Policy Mirror Descent Inherently Explores Action Space

Explicit exploration in the action space was assumed to be indispensable for online policy gradient methods to avoid a drastic degradation in sample complexity, for solving general reinforcement learning problems over finite state and action spaces. In this paper, we establish for the first time an $\tilde{\mathcal{O}}(1/ε^2)$ sample complexity for online policy gradient methods without incorporating any exploration strategies. The essential development consists of two new on-policy evaluation operators and a novel analysis of the stochastic policy mirror descent method (SPMD). SPMD with the first evaluation operator, called value-based estimation, tailors to the Kullback-Leibler divergence.
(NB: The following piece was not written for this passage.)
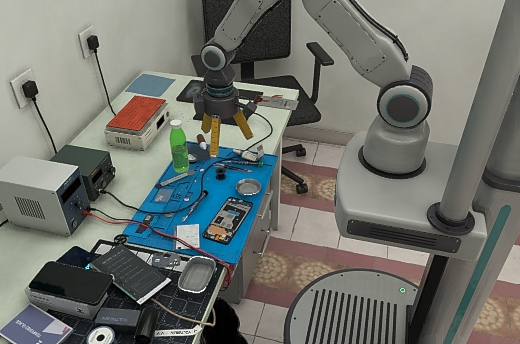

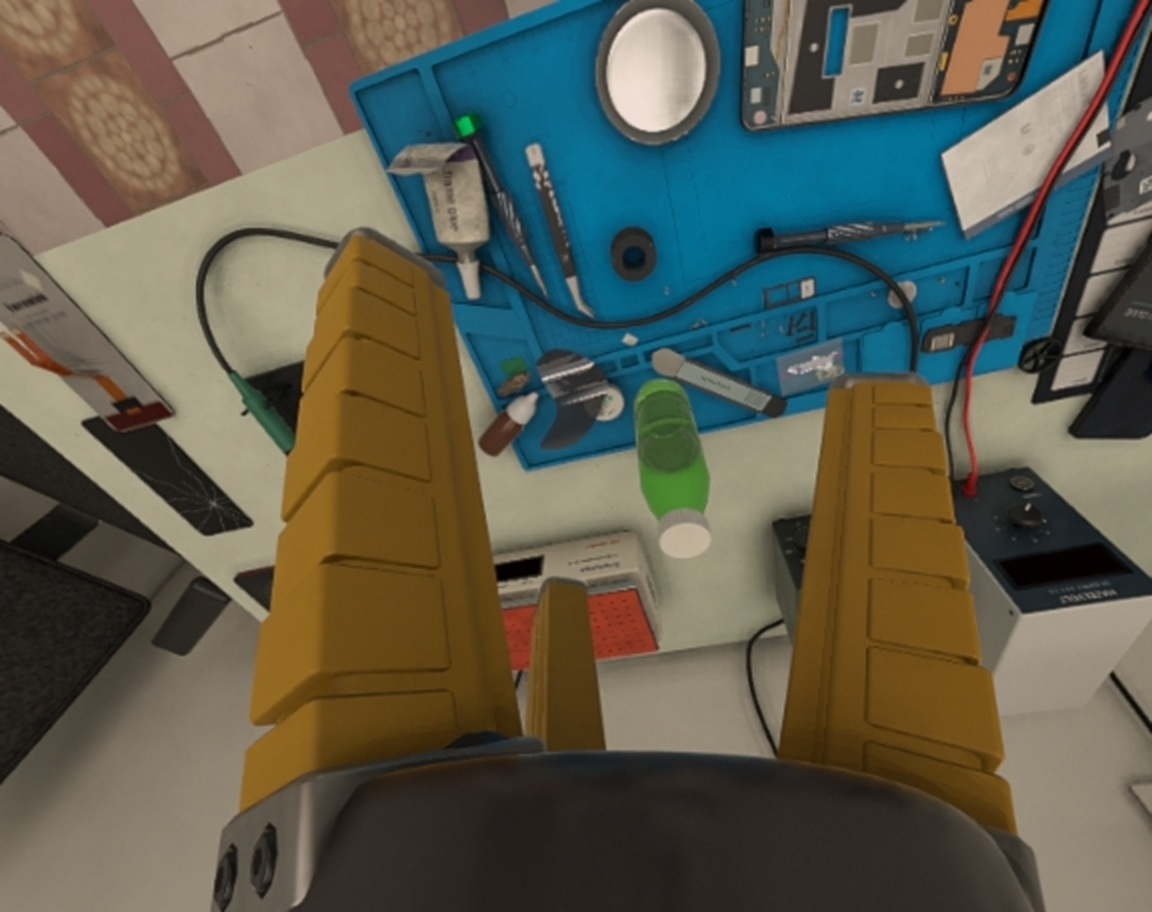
Provided the Markov chains on the state space of generated policies are uniformly mixing with non-diminishing minimal visitation measure, an $\tilde{\mathcal{O}}(1/ε^2)$ sample complexity is obtained with a linear dependence on the size of the action space. SPMD with the second evaluation operator, namely truncated on-policy Monte Carlo (TOMC), attains an $\tilde{\mathcal{O}}(\mathcal{H}_{\mathcal{D}}/ε^2)$ sample complexity, where $\mathcal{H}_{\mathcal{D}}$ mildly depends on the effective horizon and the size of the action space with properly chosen Bregman divergence (e.g., Tsallis divergence). SPMD with TOMC also exhibits stronger convergence properties in that it controls the optimality gap with high probability rather than in expectation. In contrast to explicit exploration, these new policy gradient methods can prevent repeatedly committing to potentially high-risk actions when searching for optimal policies.